Certo é que, terminado todo o processo de anexação territorial, a Ucrânia não aceitava a situação e lança um decreto em que considera o território da península da Crimeia como “zona ocupada” pela Rússia, impondo restrições às viagens ao território. 

Naturalmente que as reações internacionais foram de uma condenação assertiva à atitude russa. Para além das sanções impostas pela União Europeia e Estados Unidos, a 27 de Março foi adotada a Resolução A/RES/68/262 da Assembleia Geral da ONU, onde, para além da negação da validade do passado referendo, é pedido aos Estados e Organizações Internacionais para não mudarem em nada no que respeita ao status da Crimeia ou da cidade portuária de Sebastopol no Mar Negro e abster-se de ações ou acordos que possam ser interpretados como tal. Também a NATO (historicamente, não muito favorável aos soviéticos) lembrou a Rússia – por intermédio do Secretário Geral – de que esta tinha obrigações estipuladas pela Carta das Nações Unidas, o Memorando de Budapeste de 1994, o Tratado de Amizade e Cooperação de 1997 entre o seu país e a Ucrânia. Enfim, por mais avisos feitos, a situação manteve-se até aos dias de hoje. 

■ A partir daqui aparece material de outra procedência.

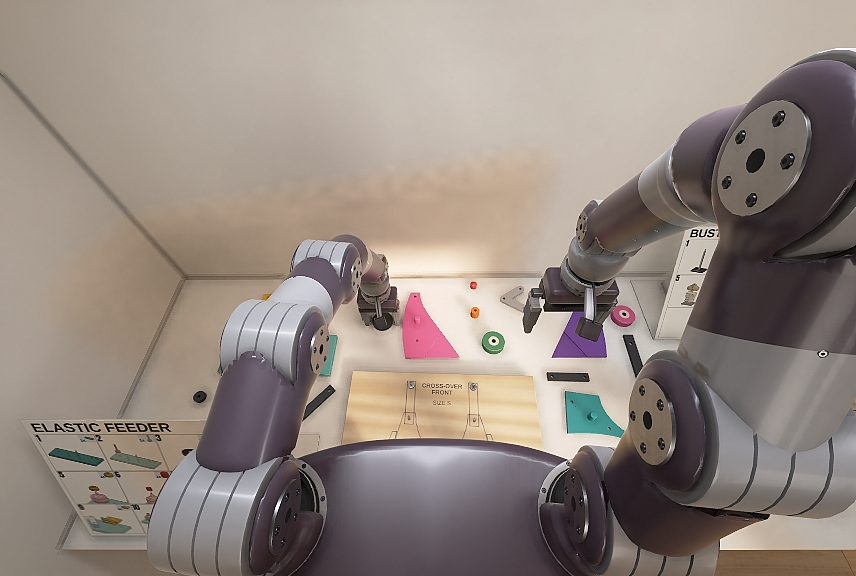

À luz do Direito Internacional, a Rússia agiu e continua a agir ilegalmente. As sanções europeias e americanas mantêm-se, pelo menos até junho de 2020. No entanto, apesar de condenações e sanções, a Rússia mantém o território da Crimeia sob a sua posse e manterá. Não é o primeiro nem será, certamente, o último caso em que um país poderoso faz o que beneficia o seu Estado em detrimento das leis internacionais. A Rússia, sedenta de se levantar da “vergonha” da queda da União Soviética, somada à sua veia expansionista secular, toma passos que estão de acordo com o que pretende e, apesar de amplamente contrariada e ameaçada, anexou a Península e ninguém pôde fazer nada. Cientes dos perigos de uma guerra no século XXI, os países não se atreveram a atacar um país como a Rússia, apenas por causa de um território.